The NRA in Red and Blue

It's been much commented on that there are few, if any, "Conservative Democrats" around any more. That's certainly true here in North Carolina. Given the choice between a conservative Democrat and a conservative Republican, conservative voters here mostly voted Red. Old ties of party loyalty proved themselves too weak to resist the tendency toward ideological purity in the modern Conservative movement.

That wasn't so as recently as the Clinton administration, but the 1994 congressional election that swept Newt Gingrich into power for the first time was also marked by a historic electoral carnage among conservative and moderate Democrats—particularly in the South. And it was that election, more than any other, that put the fear of the National Rifle Association into the hearts of conservative Democrats.

Ever since, Democrats in conservative areas have generally been too afraid of the NRA to back any kind of gun control measure, no matter how weak. And nationally, the Democratic Party has been so afraid of losing its few remaining conservative and moderate members that there has not been a strong push back against the NRA.

But the conservative triumph in the South could mean less influence for the NRA.

Consider this: North Carolina was a swing state in the latest Presidential election, but farther down the ticket, Republicans solidified their hold on electoral power here. The US Congressional delegation, and the state Senate and House, are now solidly red. Congressional districts have been so successfully gerrymandered that Democrats are crowded into a few "ghettos" of large urban areas, or weirdly shaped metro corridors, and their actual proportional strength among voters has been effectively hidden.

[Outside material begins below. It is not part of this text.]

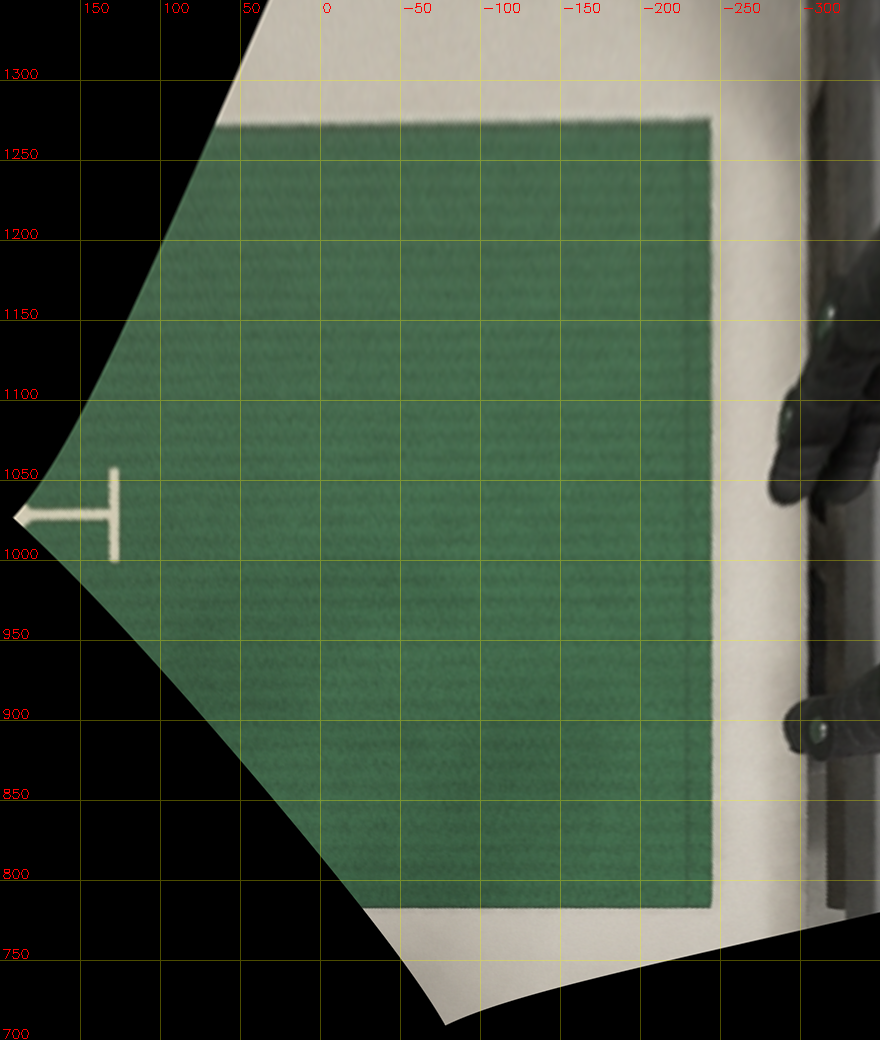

What this means is that here in North Carolina there are very few conservative or moderate Democrats in Congress left to fear the NRA. The remaining Democrats are in safely Blue metro/suburban districts.

The effect of this, oddly enough, may be to free up Democrats nationally. In part because of demographic changes elsewhere in the country, the party has managed to stay competitive nationally even though it has mostly lost the South. It has won two Presidential contests, and held on to a majority in the U.S. Senate. Florida and northern Virgina excepted, the swing states are now in the Rust Belt and the West, not the South.

I know this sounds counterintuitive, but the fact that the South is out of play means that the Blue side has less to fear on the issue of gun control. As its constituents in the West, Midwest, and Northeast are increasingly not as interested in pro-gun policies as the old conservative Southern Democrats were, the party can now more safely begin to flout the NRA.

With the recent shock of the killings in Connecticut, Democrats nationally may wake up and find they don't have as much to fear from the NRA as they once did. Maybe they'll stop pulling their punches on gun control for the first time since 1994.